CLEVELAND – The weird part, the infuriating part, the worrisome part of Friday's 7-2 loss to the Indians is that even Mike Pelfrey doesn't know what changed.

The tall righthander was as dominating as he's ever been in a Twins uniform, dispatching hitters with ease — and with only one pitch, really, a sinking fastball that Cleveland hitters flailed at. In five innings, Pelfrey retired 15 of the 16 batters he faced, and he did it in a way, with a pitch so nasty, second baseman Brian Dozier said, that he "made people look bad."

Then the Indians did the same to him.

Pelfrey fell apart with an abruptness that Dozier can't believe, that manager Ron Gardenhire can't predict, that Pelfrey himself can't figure out. He hadn't allowed a hit, or even a particularly sharply hit ball, until Carlos Santana led off the fifth inning with a double. But Santana advanced no further, and when Pelfrey took the mound in the sixth inning, having thrown an efficient 57 pitches to that point and owning a 2-0 lead, "we're thinking [he can go] seven, eight, nine innings here, maybe save our bullpen," Gardenhire said. "But once the next inning started, he wasn't the same pitcher. ... All of a sudden, it fell apart."

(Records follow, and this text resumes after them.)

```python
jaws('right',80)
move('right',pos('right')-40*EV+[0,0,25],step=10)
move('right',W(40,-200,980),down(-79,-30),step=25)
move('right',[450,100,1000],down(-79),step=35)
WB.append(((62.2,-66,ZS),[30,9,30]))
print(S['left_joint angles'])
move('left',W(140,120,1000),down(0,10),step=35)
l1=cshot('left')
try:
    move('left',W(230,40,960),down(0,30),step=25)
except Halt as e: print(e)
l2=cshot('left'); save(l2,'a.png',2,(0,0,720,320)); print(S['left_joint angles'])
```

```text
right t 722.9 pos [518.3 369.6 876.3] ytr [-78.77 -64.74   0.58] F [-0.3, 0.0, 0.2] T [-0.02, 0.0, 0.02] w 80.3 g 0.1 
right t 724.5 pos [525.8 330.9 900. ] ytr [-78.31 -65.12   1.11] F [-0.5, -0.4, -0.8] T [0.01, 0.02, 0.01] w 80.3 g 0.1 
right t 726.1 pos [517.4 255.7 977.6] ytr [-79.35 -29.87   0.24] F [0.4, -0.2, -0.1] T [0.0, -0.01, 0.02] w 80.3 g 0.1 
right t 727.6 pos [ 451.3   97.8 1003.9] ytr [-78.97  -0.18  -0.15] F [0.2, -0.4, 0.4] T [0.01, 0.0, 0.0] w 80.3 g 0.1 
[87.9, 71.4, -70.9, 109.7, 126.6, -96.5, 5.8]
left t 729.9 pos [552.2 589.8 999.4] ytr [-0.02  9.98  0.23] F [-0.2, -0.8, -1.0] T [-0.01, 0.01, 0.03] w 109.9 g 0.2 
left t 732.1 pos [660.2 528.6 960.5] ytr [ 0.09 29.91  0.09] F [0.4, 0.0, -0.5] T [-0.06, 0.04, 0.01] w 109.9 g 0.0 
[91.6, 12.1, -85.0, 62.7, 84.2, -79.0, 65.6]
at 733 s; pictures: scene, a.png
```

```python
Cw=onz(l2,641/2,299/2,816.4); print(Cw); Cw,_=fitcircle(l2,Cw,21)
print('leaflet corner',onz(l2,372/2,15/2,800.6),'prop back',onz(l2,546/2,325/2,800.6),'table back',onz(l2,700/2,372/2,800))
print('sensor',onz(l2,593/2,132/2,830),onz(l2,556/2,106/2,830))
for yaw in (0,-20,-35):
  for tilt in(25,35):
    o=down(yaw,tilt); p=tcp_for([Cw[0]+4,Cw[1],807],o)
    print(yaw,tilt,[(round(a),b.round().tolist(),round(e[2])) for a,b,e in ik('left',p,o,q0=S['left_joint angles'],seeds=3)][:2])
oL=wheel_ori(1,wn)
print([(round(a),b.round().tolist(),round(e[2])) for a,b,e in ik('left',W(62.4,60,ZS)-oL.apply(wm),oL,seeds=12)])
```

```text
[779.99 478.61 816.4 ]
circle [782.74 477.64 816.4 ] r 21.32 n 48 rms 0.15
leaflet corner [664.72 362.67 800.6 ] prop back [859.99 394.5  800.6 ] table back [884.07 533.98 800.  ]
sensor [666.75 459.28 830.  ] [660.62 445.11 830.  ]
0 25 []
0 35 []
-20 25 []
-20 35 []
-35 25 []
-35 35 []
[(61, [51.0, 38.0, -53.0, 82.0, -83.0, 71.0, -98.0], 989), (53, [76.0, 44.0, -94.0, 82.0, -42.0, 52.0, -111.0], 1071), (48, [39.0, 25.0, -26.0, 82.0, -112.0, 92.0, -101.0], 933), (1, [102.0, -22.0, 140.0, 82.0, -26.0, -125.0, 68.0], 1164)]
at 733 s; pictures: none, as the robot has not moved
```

Pelfrey went to a full count against Yan Gomes, then tried the same sinker that produced a tap-out to third his previous time up. "Right down the middle," Pelfrey said, and Gomes deposited it in the Indians' bullpen beyond the center field fence. Moments later, another full count, and Lonnie Chisenhall walked.

After a sacrifice bunt, Pelfrey tried to come inside on Nick Swisher. Next thing he knew, he was crouched on the mound, muttering to himself "in anger, frustration," he said, as Swisher's ball landed 418 feet away, deep in the right-field stands. "You throw the ball down the middle, belt-high, and that's what's going to happen," Pelfrey said.

He tried to gather himself, but his command was gone. Eight pitches to Jason Kipnis and Santana, all of them well out of the strike zone, and he was done.

"Goodness gracious," Gardenhire said, "that was quick."

Casey Fien was summoned, and he ended the inning without further damage. Fien, however, surrendered three runs of his own in the seventh, the last two of them scoring on a Swisher double off Caleb Thielbar.

"They got on a roll, " Gardenhire said, "and they're hard to stop when they start swinging."

The Twins couldn't say the same. They scored twice in the first inning, using a Brian Dozier double, a Josh Willingham sacrifice fly and a Chris Colabello home run to make Cleveland starter Danny Salazar appear vulnerable. But they never scored again, twice leaving runners on third and once ending an inning with Kurt Suzuki being thrown out at the plate.

Minnesota dropped to 1-3, and the way the Twins are losing is most discouraging. The Twins' starting pitching, buttressed by more than $80 million in spending last winter, has been so-so at best, and their bullpen, the standout strength of their 96-loss 2013 club, owns an 8.76 ERA. It's only four games, still months too early to draw any conclusions, obviously. But that doesn't make this start, in which they've blown leads in each of the past three games, any less painful.

"We're not making any pitches," Gardenhire said. "Bad couple of days for the bullpen."

And a bad 10 minutes for Pelfrey, undoing more than an hour of domination with his fastball.

"I was efficient. But the way it unraveled, who cares about the first four [innings]?" Pelfrey said. "It kind of ruined the whole day."